This renowned Japanese artist really hit his stride after he turned 70

“Hokusai: Beyond the Great Wave” at the British Museum will lead you on an artistic journey through the last 30 years of Japanese artist Katsushika Hokusai’s life, when he produced some of his most memorable works.
This renowned Japanese artist really hit his stride after he turned 70
Kohada Koheiji from One Hundred Ghost Tales. Colour woodblock, 1833. Purchase funded by the Theresia Gerda Buch bequest in memory of her parents Rudolph and Julie Buch. Copyright: The Trustees of the British Museum. On display from May 25—August 13.

Hokusai's inventive compositions are seldom on view due to concerns that exposure to light would cause the paper to darken and the pigments to fade. So, the British Museum's first exhibition on the Japanese master artist Katsushika Hokusai, “Hokusai: beyond the Great Wave” comes as a rare treat and opportunity for fans. The exhibition features Hokusai's iconic print, ‘The Great Wave' (ca. 1831) along with works produced right up to his death at the age of 90.

The exhibition provides new insight into the prodigiously productive last 30 years of Hokusai's life and art, from around 1820 to 1849 and will include prints, paintings and illustrated books, many of which are on loan from Japan, Europe, and the US.

Hokusai ascended into the historic art of woodcuts at the age of 70. In his early work, Hokusai depicted the traditional subject matter of ukiyo-e woodblock prints and paintings; however, he monumentally revolutionized the medium by shifting his focus to landscapes and images of daily life in Japan.

Clear day with a southern breeze ( Red Fuji') from Thirty-six Views of Mt Fuji. Colour woodblock, 1831. Copyright: The Trustees of the British Museum. On display from May 25-August 13.

Here at the British Museum, we are led into Hokusai's best known woodblock series, “Thirty-six Views of Mount Fuji” (1831), which mastered the landscape while exploring the relationship between man and environment, and featured “The Great Wave off Kanagawa”, which remains one of the most universally recognized icons of Japanese art. He began painting this in 1830 when he was 70 years old. This tour-de-force established landscape as an everlasting theme.

“The Great Wave” is a lesson in learning the art of mixing colour, even as far back as the 1800s. Scholars and historians state that in the early 19th century, the pigment known as Berlin or Prussian blue (bero) became more widely available and affordable.

Hokusai proves his virtuosity in his treatment of the surging breakers, the froth and foam that look like pearls, the swamped boaters, as well as the whiff of movement provided by the magnificent claw of the wave that seems to almost tumble onto the face of the viewer. Its smoothened finish and high-tinted strength can be found in the prints' large swaths of sky and water. No wonder Vincent Van Gogh wrote to his brother Theo: “These waves are claws, the boat is caught in them, you can feel it.”

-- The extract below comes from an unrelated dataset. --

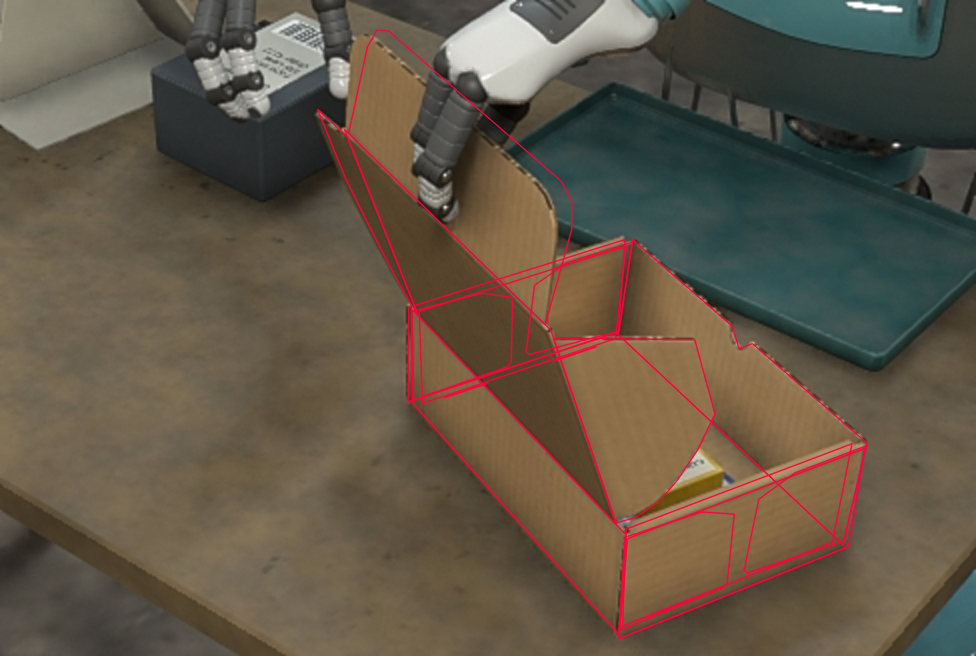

Under the wave off Kanagawa (The Great Wave) from Thirty-six views of Mt Fuji. Colour woodblock, 1831. Acquisition supported by the Art Fund. Copyright: The Trustees of the British Museum. On display from May 25 August 13.

While incredibly popular, Hokusai's inventive compositions are seldom on view due to concerns that exposure to light would cause the paper to darken and the pigments to fade, as is the case with all the prints in the British Museum collection. This exhibition thus affords a rare opportunity to view several prints and the show demonstrates how this masterful series from late in the artist's life is the culmination of stylistic experiments throughout his career. Indeed there is no age to create a masterpiece-even 70 is a golden age.

"Hokusai: Beyond the Great Waves" is on a The British Museum, London until August 13, 2017.